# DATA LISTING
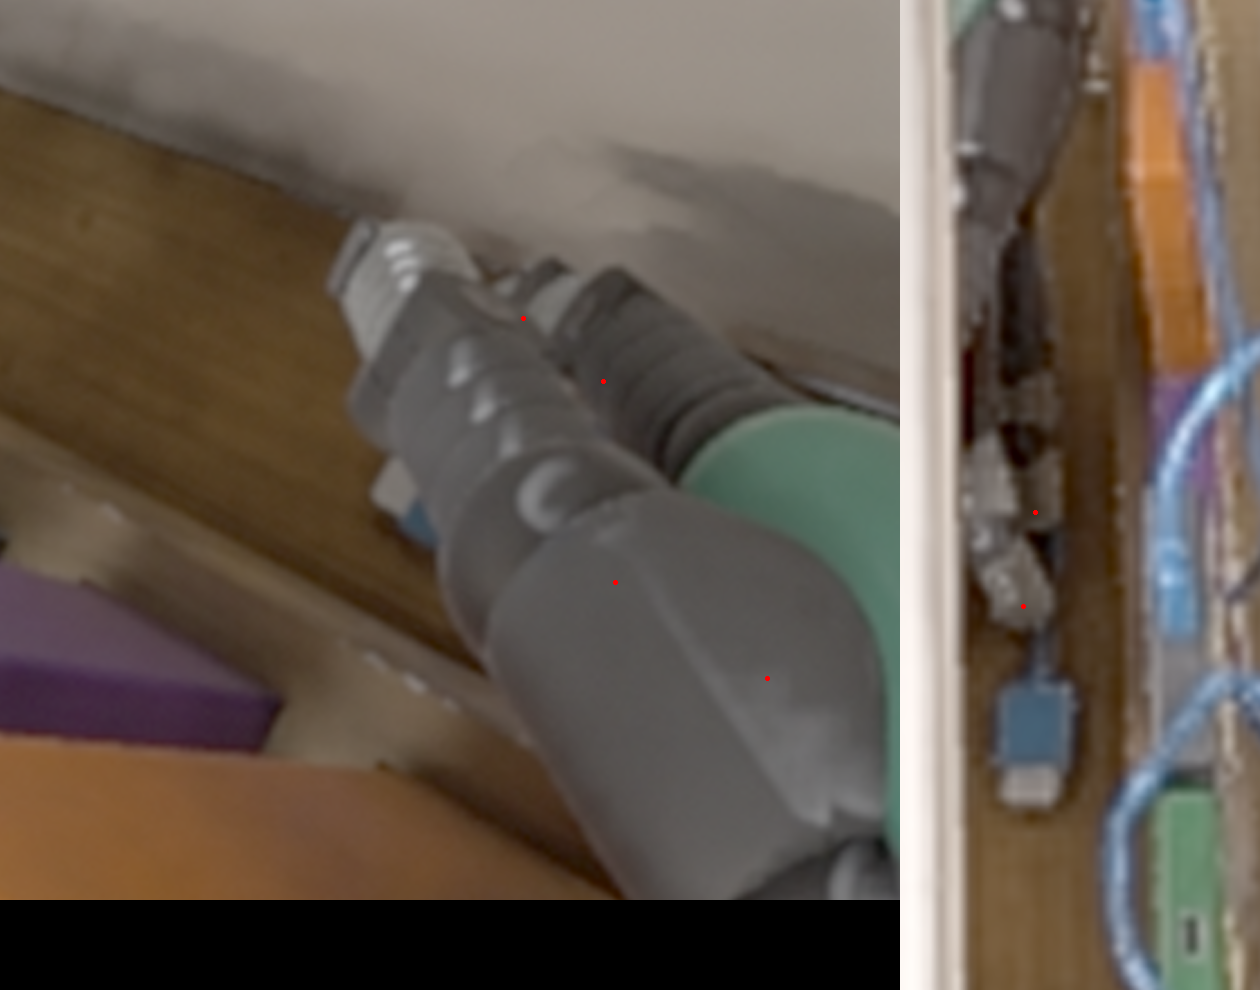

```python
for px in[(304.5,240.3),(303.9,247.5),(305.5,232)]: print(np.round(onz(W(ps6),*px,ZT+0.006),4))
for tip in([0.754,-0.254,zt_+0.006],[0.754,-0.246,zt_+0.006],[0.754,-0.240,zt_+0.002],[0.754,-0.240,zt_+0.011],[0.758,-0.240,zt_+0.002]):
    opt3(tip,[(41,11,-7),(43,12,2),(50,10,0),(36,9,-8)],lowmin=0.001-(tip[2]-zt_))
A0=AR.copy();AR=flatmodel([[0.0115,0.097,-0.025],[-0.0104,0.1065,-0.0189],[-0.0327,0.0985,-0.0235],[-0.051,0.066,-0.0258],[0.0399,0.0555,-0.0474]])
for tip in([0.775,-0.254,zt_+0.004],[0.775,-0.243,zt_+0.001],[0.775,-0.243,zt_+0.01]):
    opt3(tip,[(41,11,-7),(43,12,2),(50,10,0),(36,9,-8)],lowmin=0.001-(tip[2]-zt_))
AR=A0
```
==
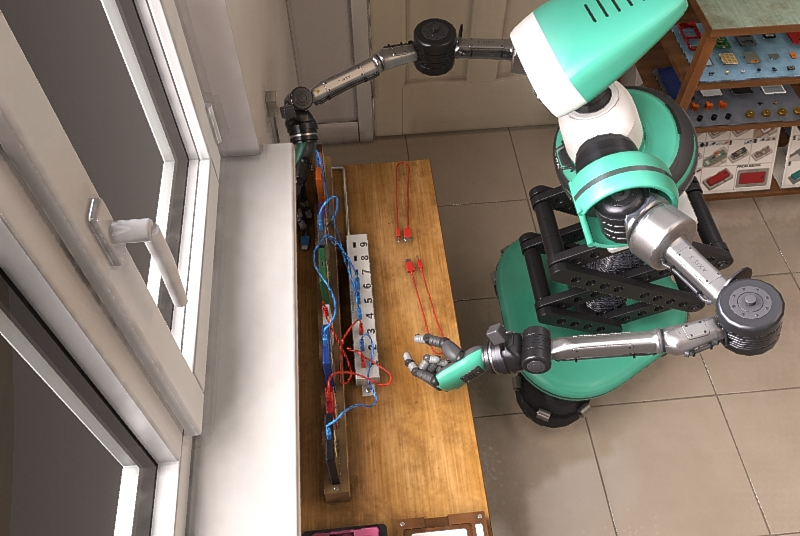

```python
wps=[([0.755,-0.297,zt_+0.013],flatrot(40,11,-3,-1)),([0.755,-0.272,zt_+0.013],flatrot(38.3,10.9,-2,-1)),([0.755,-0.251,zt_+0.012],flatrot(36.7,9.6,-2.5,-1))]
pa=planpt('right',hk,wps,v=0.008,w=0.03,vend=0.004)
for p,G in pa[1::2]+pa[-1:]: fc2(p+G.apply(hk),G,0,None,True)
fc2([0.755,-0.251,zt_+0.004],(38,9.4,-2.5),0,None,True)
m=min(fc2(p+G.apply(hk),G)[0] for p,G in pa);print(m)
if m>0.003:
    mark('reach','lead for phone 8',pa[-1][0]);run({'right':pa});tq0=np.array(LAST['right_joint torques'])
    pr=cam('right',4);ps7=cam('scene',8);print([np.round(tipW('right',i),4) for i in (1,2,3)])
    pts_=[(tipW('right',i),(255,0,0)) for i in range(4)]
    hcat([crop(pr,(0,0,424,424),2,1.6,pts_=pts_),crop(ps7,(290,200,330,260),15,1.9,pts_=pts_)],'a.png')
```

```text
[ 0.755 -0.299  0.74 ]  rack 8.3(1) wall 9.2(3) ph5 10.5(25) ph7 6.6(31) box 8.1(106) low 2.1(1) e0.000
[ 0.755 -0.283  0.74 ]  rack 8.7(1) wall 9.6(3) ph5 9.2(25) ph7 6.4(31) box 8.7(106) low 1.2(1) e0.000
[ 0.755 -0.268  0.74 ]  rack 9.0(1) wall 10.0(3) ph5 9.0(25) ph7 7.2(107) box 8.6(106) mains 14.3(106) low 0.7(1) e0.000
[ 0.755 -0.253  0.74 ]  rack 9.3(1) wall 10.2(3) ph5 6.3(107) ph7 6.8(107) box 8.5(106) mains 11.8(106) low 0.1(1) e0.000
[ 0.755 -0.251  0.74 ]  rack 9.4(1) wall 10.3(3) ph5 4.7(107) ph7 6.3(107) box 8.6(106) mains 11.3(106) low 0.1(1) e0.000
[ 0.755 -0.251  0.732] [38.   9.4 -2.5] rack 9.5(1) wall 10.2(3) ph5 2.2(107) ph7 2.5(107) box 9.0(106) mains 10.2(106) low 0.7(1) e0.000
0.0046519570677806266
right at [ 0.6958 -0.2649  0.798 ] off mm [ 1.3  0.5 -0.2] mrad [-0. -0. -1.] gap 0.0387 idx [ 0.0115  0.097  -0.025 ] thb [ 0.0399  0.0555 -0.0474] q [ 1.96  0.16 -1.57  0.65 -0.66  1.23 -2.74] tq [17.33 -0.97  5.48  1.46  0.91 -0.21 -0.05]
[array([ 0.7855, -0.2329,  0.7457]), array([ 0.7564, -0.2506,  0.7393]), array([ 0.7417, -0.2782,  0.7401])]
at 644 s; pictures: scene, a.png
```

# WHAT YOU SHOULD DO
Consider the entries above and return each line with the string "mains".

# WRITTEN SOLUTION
[ 0.755 -0.268  0.74 ]  rack 9.0(1) wall 10.0(3) ph5 9.0(25) ph7 7.2(107) box 8.6(106) mains 14.3(106) low 0.7(1) e0.000
[ 0.755 -0.253  0.74 ]  rack 9.3(1) wall 10.2(3) ph5 6.3(107) ph7 6.8(107) box 8.5(106) mains 11.8(106) low 0.1(1) e0.000
[ 0.755 -0.251  0.74 ]  rack 9.4(1) wall 10.3(3) ph5 4.7(107) ph7 6.3(107) box 8.6(106) mains 11.3(106) low 0.1(1) e0.000
[ 0.755 -0.251  0.732] [38.   9.4 -2.5] rack 9.5(1) wall 10.2(3) ph5 2.2(107) ph7 2.5(107) box 9.0(106) mains 10.2(106) low 0.7(1) e0.000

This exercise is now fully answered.